It’s not often that one reads something that sparks multiple thoughts in one’s head, prompting one to dig deeper into each and come out with one’s own views on these topics. A recent article in the New Yorker by Ben Taub called ‘Imagination Could Save the World‘ is precisely one such piece.
I am not going to summarise the entire article here. Please do read the entire piece yourself, it will be well worth your time. But, I will, over a series of articles, aim to provide my thoughts on the topics raised by the author and the subject of his article, Jonathan Ledgard.
The first point I want to address is the question that appears to be driving Mr. Ledgard’s projects – “What if human greed could be harnessed as a kind of natural resource, and redirected to mitigate its own effects?”.
Greed is a complex topic. We are, typically, taught that being greedy is not good. However, we cannot deny that greed (or rather the desire for consumption) has come to be accepted as a part of our lives, at least in strongly capitalist economies (which is now most of the world). The reason for this is not too difficult to see. The more one desires stuff and consumer it, the more businesses need to make this stuff. The more businesses need to make stuff, the more they need to employ people (and resources). The more people are employed, the more money they can make, improve their standard of living, and, of course, consume more! I believe consumption has a vital role to play in redistributing wealth from the rich to the not-so-rich. And this has, no doubt, worked very well in the past and helped raise millions out of poverty across the world.
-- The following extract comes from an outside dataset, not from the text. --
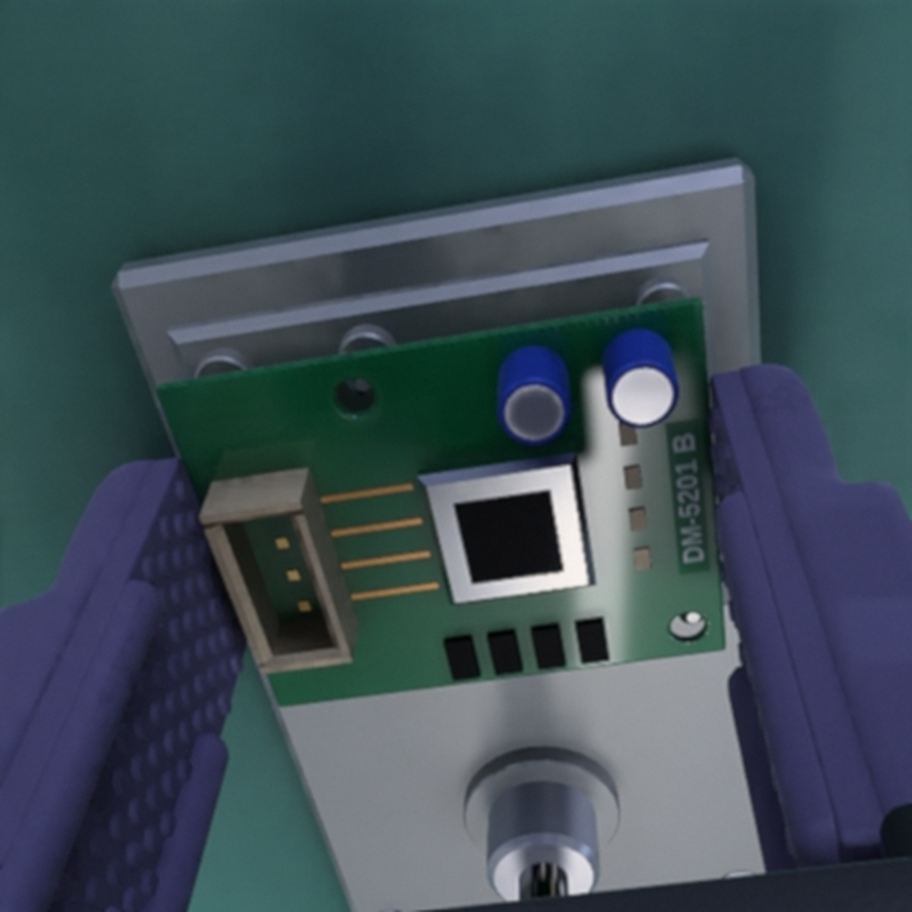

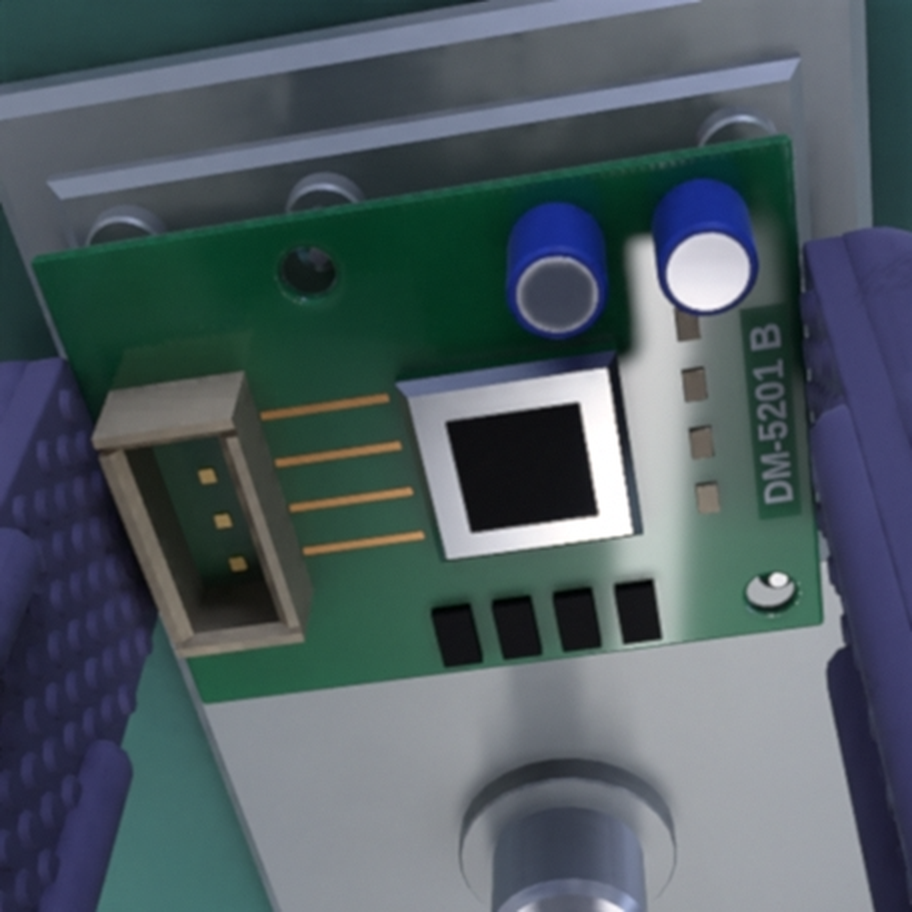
In addition, I believe greed (or desire) to be different, famous, successful, rich also helps drive innovation. I would argue that most of today’s large tech organisations that play such key roles in our daily lives might not have developed if not for this ‘greed’.
However, there is a fine line between ‘good greed’ and ‘bad greed’. And we have seen a few instances recently of this line getting crossed, leading to turmoil affecting a disproportionately large segment of the population (the dot-com bubble, real estate bubble).
I no not believe that greed, as a human emotion, is going to go away anytime soon. Sure, there are the beginnings of what one might call a reaction against rampant consumerism, but the majority of us are going to be driven, at some level, by this emotion. The key question that we have to ask, as Mr. Ledgard seems to be, is if we can channelise this greed to make our lives more equitable and sustainable.